This voltage-controlled LFO is based on the PIC 16F684, which is a pretty basic chip. Nonetheless, this LFO has more features than your average LFO. For a start, it can produce 7 basic waveforms, and also includes a noise source. It can also morph its waveforms under CV control, well beyond basic PWM.
There is an optional sample-and-hold module that can sample whatever is selected, the current waveform or the noise source. The LFO frequency, waveform selection, waveform distortion, and S&H rate are all voltage-controlled using 0-5V. The overall output level is also voltage-controlled.
The chip uses the analogue inputs of the PIC for CVs. These are fed to the internal A/D convertor, which samples each input every 150uS or so and converts the voltage to an 8-bit value. In order to avoid using an external D/A convertor for the output, the chip uses the built-in PWM module. The PWM output needs passing through a lowpass filter to convert the pulses back into an analogue output.

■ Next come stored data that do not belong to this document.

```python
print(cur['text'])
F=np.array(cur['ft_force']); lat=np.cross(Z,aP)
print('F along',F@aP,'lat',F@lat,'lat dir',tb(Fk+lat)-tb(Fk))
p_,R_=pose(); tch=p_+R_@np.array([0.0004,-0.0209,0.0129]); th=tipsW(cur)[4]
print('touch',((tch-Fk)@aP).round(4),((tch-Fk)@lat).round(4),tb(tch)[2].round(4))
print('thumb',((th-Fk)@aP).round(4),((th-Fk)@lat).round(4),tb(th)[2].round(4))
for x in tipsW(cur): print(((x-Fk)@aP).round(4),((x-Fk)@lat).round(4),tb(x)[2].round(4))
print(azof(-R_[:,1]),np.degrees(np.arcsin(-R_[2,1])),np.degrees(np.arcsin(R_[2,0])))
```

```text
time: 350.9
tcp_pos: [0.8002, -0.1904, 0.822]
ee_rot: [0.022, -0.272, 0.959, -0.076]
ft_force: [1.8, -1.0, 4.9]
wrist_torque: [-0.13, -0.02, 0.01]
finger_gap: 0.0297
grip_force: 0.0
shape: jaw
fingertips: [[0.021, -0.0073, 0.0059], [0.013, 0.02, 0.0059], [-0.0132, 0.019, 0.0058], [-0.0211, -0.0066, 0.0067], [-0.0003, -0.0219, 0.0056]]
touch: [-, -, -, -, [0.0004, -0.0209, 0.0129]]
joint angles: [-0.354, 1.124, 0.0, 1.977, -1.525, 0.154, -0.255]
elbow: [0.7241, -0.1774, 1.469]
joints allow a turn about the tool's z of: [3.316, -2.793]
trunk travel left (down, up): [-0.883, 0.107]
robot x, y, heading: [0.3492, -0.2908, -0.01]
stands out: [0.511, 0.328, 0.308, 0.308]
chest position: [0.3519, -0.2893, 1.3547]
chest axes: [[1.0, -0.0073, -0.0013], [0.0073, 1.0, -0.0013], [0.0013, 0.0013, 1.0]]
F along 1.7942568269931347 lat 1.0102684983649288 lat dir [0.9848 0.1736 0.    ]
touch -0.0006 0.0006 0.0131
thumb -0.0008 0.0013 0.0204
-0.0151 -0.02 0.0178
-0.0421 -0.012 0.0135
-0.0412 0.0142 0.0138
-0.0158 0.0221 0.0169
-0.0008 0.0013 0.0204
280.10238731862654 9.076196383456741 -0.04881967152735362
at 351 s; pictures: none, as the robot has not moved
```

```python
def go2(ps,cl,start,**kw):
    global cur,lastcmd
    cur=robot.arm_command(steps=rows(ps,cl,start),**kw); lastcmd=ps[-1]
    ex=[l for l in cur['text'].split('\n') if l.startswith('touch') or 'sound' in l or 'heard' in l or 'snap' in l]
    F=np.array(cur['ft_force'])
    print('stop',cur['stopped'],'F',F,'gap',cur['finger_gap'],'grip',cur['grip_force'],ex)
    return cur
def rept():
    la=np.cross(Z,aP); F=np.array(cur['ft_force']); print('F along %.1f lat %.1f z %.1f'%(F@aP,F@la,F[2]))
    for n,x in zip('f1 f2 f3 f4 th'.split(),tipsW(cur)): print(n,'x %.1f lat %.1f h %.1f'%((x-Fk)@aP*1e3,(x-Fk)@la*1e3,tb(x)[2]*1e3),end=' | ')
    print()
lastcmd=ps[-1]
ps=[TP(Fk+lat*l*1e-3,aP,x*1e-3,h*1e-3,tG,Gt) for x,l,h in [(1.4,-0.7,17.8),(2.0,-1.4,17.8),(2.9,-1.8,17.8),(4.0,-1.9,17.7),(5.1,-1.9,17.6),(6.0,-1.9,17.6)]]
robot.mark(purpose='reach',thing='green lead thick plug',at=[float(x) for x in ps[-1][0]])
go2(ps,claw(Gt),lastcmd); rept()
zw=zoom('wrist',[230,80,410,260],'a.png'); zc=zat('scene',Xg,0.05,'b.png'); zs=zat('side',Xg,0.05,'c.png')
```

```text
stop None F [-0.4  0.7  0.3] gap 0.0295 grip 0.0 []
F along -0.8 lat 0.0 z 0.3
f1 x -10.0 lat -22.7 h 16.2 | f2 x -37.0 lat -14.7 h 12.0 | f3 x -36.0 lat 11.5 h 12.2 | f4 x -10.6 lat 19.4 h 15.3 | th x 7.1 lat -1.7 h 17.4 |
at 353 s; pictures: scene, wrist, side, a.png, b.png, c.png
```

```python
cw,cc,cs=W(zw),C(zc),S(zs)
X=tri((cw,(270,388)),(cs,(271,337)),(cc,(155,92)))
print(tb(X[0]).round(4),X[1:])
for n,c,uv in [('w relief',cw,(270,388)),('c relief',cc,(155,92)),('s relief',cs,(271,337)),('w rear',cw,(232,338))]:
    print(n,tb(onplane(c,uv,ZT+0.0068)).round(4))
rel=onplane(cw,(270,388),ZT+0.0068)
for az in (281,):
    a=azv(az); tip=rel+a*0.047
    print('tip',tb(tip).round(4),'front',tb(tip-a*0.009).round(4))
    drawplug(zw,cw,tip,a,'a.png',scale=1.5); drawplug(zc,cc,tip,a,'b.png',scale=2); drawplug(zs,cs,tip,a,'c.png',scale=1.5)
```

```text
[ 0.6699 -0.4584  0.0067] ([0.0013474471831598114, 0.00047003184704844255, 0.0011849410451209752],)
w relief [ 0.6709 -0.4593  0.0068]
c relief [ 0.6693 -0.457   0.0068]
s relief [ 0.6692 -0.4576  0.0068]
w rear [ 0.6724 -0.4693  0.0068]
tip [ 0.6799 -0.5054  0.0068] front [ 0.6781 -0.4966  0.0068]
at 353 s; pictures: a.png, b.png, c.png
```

Using an external crystal with the PIC allows the chip to run at its maximum clock speed of 20MHz, and this means that the PWM module is able to produce a 19.5KHz sample rate at 10-bit accuracy. I’ve tested the LFO by feeding the output into the filter modulation input of a SH101. No digital artifacts are audible on the straight-line waveforms (Ramps, Triangle, Square), but there is a slight stepping on the curved waveforms at the lowest frequencies. The SPIKE waveform is the worse case, since it has the steepest gradients. I’m considering adding interpolation to remove this slight problem.
Later note: I’ve gone back to the code and reduced this problem significantly by concentrating the lookup table on the steepest parts of the SPIKE waveform. Similar tricks have been applied on other waves too, and the errors have been reduced by 33% to 70%, with the best increase on the SPIKE wave.
The WAVE DISTORT CV input can produce phase distortion of the LFO output. The waveform is regarded as being in two sections, usually half the total length of the waveform. By reducing the time one of these sections takes whilst increasing the time the other takes, it is possible to distort the waveform without altering its pitch.
If you’d like to build one, or like to know how I built mine, perhaps you’d like to look at:
- Firmware Flowchart
- Voltage-controlled LFO PIC 16F684 ASM code
- Assembled HEX code from above file
- Circuit Diagram
- VCLFO datasheet (includes circuit diagram, example waveforms, and chip pinout)
By way of explanation of the flowchart, perhaps it is worth saying that the code consists of two main sections:- An interrupt routine that runs the LFO and noise source and ensures a constant output sample rate and frequency, and a main code loop that polls the various A/D channels (CV inputs) in turn and converts their values to something useful for the code. It’s also worth pointing out that I did the flowchart diagram before I added the WAVE DISTORT CV feature, so that doesn’t appear.
Update: Current Version 9D
The chip still had quite a few pins free, so I felt I could add some more features. A couple of things weren’t in the original version:
- The SYNC input that resets the LFO waveform or S&H back to the beginning.
- The WAVE DISTORT input to bend the LFO waves out of shape.
I’ve also reworked the PWM filter to use a two-stage 4th order Bessel filter. This improves the performance and reduces digital noise on the output. I hadn’t studied filters much before, and the existing design I chose to use originally was a Chebyshev filter which has a steeper rolloff, but not such good high frequency performance. For this application, the rolloff isn’t so important, but high frequency performance definitely is.